How Mies managed to reach the apparent pinnacle of the Farnsworth House is a voyage documented and retold endlessly, though a focus on his residential oeuvre is nevertheless incomplete. Billed as the first collection of all his houses built in Germany and the United States, this beautifully photographed and carefully documented double issue illuminates the movement from German beginning to glass houses that can be seen as extensions of the high-rises he is known for in his late career. This illumination is aided by all three contributors to this 2G, editor Moisés Puente's house descriptions and essay, Beatriz Colomina's particularly eye-opening essay, and the newly-commissioned photos by Hans-Christian Schink. The latter is marked by bright whites and dark darks, but the contrast helps in giving depth to the shadows and make the less-than-ideal conditions of shoots like the Farnsworth House's gray autumn day become a positive and result in magnificent photos.
Colomina's essay elevates the exhibition projects and competitions of Mies's early years as key to his development as an architect, including the media's role in shaping his perceived identity. Mies did not start as an avant-garde architect, but he skillfully became one via the above and his relationship with art collectors, of which he was one. To have all of Mies's houses in one bound collection -- including unbuilt projects in the magazine's nexus -- is beyond convenient. It is well-crafted and valuable investigation into the continuity (and discontinuity) of the master's architecture as read through the all-important building type of the single-family house.

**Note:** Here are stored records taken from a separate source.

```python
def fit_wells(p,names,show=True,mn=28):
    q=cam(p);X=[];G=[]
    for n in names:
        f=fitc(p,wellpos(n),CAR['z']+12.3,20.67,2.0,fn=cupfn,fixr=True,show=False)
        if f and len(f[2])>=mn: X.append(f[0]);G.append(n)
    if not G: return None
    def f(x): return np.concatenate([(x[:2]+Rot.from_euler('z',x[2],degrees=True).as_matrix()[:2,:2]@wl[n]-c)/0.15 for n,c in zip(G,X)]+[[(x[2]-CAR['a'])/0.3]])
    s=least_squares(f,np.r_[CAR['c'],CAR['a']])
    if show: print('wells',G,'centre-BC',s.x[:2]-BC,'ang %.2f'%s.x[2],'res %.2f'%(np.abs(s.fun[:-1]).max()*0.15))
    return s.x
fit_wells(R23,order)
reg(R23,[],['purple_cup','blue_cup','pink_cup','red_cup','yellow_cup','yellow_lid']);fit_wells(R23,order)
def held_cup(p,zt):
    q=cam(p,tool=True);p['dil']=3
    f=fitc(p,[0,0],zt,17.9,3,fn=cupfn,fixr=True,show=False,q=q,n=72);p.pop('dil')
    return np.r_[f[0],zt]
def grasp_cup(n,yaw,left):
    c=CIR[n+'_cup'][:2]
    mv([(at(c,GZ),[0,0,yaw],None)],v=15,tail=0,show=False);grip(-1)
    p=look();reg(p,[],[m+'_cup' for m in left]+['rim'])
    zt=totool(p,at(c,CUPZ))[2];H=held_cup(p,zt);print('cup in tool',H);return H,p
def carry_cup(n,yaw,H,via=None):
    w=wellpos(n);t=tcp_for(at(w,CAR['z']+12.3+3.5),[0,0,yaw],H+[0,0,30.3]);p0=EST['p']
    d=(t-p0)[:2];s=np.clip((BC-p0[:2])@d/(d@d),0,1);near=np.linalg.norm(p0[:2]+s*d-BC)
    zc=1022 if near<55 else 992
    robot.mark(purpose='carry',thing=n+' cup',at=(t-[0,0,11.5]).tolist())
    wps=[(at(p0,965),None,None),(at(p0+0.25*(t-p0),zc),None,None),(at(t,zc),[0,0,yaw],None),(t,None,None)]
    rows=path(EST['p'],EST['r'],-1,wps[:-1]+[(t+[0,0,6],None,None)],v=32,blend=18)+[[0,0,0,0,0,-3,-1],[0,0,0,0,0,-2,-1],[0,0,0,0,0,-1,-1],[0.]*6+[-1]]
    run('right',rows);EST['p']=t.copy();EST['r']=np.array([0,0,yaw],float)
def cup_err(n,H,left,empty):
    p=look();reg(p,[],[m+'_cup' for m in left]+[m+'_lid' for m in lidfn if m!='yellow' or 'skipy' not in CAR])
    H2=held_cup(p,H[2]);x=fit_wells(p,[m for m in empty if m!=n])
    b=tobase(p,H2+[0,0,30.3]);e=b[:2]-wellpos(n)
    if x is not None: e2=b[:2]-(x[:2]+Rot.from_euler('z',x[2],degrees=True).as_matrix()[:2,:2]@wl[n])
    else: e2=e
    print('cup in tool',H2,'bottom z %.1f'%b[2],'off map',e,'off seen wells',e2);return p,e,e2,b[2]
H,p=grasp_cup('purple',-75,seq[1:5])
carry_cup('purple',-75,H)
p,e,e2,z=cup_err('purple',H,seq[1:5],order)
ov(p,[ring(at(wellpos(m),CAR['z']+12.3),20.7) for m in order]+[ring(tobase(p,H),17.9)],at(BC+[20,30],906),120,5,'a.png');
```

(As an addendum to this review, I'd like to ask 2G and other publishers who do not tab the first line of flush left, ragged right paragraphs to consider otherwise, or to consider another layout that makes paragraphs more recognizable. On one particular page in this double issue what looks like one big paragraph is in fact three, a fact not apparent when the last line of each paragraph ends close to the right-hand margin. The online equivalent of such a layout can be found at blogs like BLDGBLOG and Subtopia, though I come across such muddled paragraphs far too often in books these days. I don't understand the appeal, minus making the text appear more solid, dense.)